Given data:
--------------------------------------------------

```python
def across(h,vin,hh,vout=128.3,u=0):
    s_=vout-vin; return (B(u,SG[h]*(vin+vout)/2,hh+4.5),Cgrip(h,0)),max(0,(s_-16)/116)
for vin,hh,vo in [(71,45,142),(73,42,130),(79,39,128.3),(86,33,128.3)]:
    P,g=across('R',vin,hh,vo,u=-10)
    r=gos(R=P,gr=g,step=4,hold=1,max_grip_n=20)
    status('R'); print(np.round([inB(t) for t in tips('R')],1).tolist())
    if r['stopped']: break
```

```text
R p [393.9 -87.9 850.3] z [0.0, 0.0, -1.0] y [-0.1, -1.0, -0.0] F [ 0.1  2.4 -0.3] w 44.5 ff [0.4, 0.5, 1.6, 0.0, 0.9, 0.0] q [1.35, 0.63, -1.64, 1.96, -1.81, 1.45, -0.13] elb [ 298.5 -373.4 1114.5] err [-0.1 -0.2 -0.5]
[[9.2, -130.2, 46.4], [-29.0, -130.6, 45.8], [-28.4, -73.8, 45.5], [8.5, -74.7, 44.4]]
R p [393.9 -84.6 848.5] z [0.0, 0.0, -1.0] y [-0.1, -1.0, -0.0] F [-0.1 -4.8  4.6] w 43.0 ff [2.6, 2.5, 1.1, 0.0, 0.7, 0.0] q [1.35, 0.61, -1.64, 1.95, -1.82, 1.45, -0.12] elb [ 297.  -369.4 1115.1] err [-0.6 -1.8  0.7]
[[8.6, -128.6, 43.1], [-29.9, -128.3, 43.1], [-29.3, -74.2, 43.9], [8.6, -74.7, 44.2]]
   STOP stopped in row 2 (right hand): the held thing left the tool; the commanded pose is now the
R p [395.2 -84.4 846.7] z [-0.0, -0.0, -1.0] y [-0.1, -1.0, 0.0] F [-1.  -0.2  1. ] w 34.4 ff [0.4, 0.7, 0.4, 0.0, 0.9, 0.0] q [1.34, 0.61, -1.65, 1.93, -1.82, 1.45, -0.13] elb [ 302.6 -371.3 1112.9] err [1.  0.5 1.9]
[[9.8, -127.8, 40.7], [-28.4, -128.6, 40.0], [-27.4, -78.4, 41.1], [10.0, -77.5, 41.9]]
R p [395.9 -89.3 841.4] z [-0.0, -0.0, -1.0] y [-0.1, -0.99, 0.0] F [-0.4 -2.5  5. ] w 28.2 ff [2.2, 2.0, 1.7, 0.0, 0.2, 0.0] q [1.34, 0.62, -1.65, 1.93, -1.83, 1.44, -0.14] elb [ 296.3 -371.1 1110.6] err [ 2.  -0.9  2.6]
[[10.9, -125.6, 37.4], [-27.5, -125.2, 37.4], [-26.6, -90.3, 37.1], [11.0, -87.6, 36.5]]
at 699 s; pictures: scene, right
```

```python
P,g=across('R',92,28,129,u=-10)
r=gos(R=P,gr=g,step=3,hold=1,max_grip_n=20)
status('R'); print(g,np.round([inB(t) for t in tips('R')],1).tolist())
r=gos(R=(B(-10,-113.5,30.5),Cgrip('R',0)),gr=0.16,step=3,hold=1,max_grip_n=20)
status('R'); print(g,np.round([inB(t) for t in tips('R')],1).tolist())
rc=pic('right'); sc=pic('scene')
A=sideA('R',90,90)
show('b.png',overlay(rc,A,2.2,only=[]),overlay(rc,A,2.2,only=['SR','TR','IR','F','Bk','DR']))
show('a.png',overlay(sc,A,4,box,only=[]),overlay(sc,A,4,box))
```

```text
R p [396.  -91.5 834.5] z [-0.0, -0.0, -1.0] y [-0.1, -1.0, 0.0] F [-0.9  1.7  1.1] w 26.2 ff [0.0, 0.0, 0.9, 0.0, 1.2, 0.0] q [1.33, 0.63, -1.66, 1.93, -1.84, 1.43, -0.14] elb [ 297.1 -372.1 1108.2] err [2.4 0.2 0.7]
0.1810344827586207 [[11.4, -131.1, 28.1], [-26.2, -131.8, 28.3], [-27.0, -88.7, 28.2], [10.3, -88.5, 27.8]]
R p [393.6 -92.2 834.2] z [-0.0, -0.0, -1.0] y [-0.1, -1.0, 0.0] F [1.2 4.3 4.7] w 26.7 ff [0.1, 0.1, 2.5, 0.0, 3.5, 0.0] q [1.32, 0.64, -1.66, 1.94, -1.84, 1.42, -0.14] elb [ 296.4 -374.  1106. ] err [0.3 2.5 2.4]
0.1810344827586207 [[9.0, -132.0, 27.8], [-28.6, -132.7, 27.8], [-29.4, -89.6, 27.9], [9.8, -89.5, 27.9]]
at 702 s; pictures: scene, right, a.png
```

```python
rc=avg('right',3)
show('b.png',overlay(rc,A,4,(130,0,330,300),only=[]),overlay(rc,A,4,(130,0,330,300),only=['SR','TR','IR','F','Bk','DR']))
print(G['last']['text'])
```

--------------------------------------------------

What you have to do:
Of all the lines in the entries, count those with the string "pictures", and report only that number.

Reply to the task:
2